Exploring $G$-ality defects in 2-dim QFTs

TL;DR

This paper investigates the classification and physical implications of $G$-ality defects in 2D quantum field theories, generalizing non-invertible symmetries through twisted gauging and analyzing concrete examples with fusion categories.

Contribution

It introduces the concept of $G$-ality defects in 2D QFTs, extending non-invertible symmetries via twisted gauging and provides explicit classifications and anomaly analyses for various examples.

Findings

Classified $G$-ality defects for specific groups like triality, $p$-ality, and $S_3$-ality.

Determined anomalies and spin selection rules for these defects.

Identified minimal parameters for the existence of certain $G$-ality symmetries.

Abstract

The Tambara-Yamagami (TY) fusion category symmetry $\text{TY}(\mathbb{A},\chi,\epsilon)$ describes the enhanced non-invertible self-duality symmetry of a $2$-dim QFT under gauging a finite Abelian group $\mathbb{A}$. We generalize the enhanced non-invertible symmetries by considering twisted gauging which allows stacking $\mathbb{A}$-SPTs before and after the gauging. Such non-invertible symmetries can be obtained from invertible anyon permutation symmetries of the $3$-dim SymTFT. Consider a finite group $G$ formed by (un)twisted gaugings of $\mathbb{A}$, a $2$-dim QFT invariant under topological manipulations in $G$ admits non-invertible \textit{$G$-ality defects}. We study the classification and the physical implication of the $G$-ality defects using the SymTFT and the group-theoretical fusion categories, with three concrete examples. 1) Triality with $\mathbb{A} = \mathbb{Z}_N \times \mathbb{Z}_N$ where $N$ is coprime with $3$. The classification was previously determined by Jordan and Larson where the data is similar to the $\text{TY}$ fusion categories, and we determine the anomaly of these fusion categories. 2) $p$-ality with $\mathbb{A} = \mathbb{Z}_p \times \mathbb{Z}_p$ where $p$ is an odd prime.
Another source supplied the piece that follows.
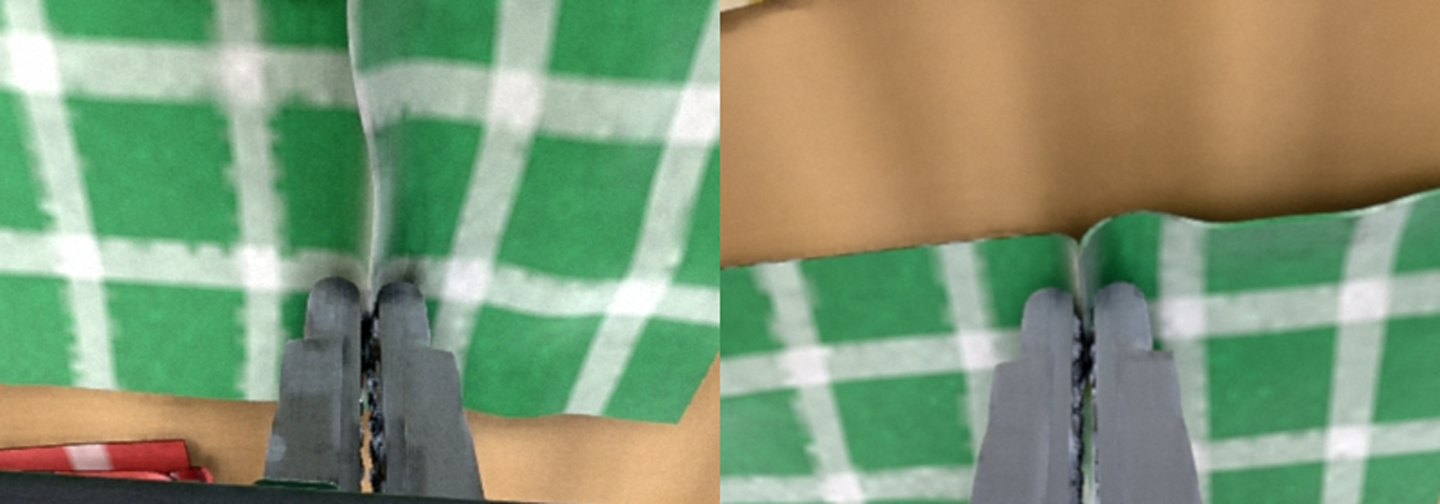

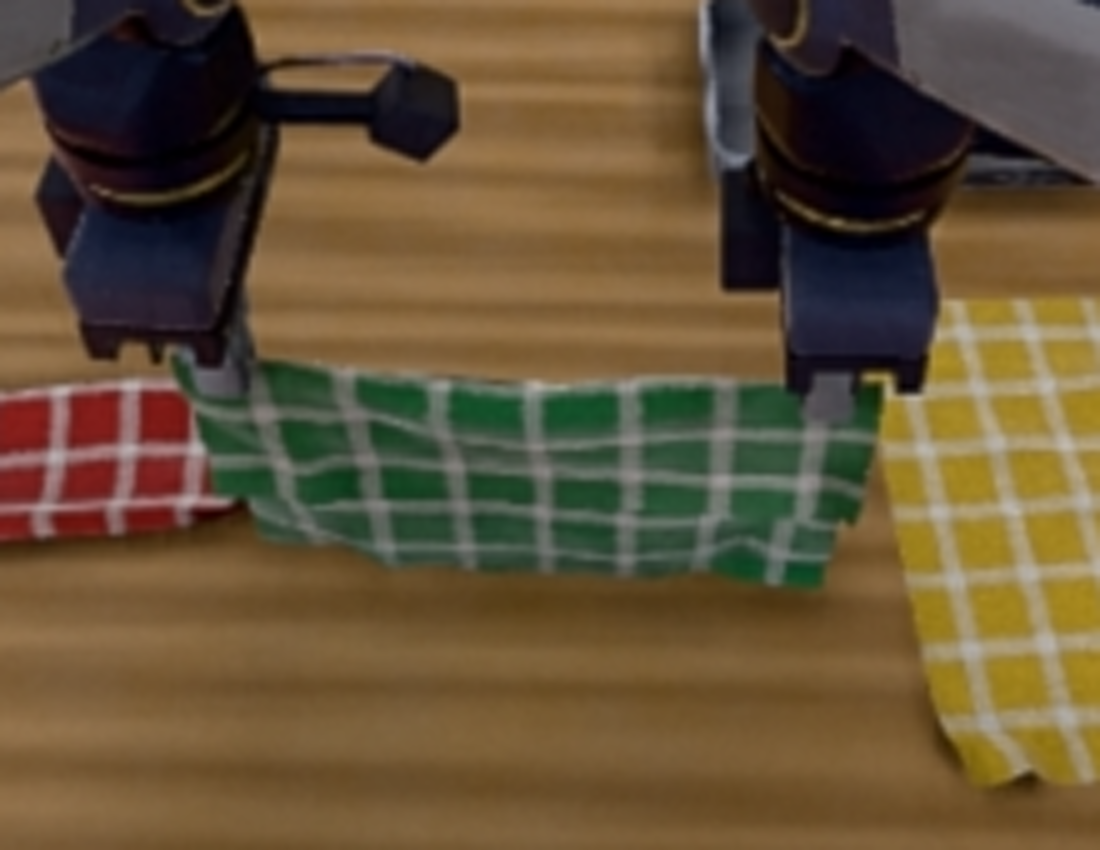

We consider two such categories $\mathcal{P}_{\pm,m}$ which are distinguished by different choices of the symmetry fractionalization, a new data that does not appear in the TY classification, and show that they have distinct anomaly structures and spin selection rules. 3) $S_3$-ality with $\mathbb{A} = \mathbb{Z}_N \times \mathbb{Z}_N$. We study their classification explicitly for $N < 20$ via SymTFT, and provide a group-theoretical construction for certain $N$. We find $N=5$ is the minimal $N$ to admit an $S_3$-ality and $N=11$ is the minimal $N$ to admit a group-theoretical $S_3$-ality.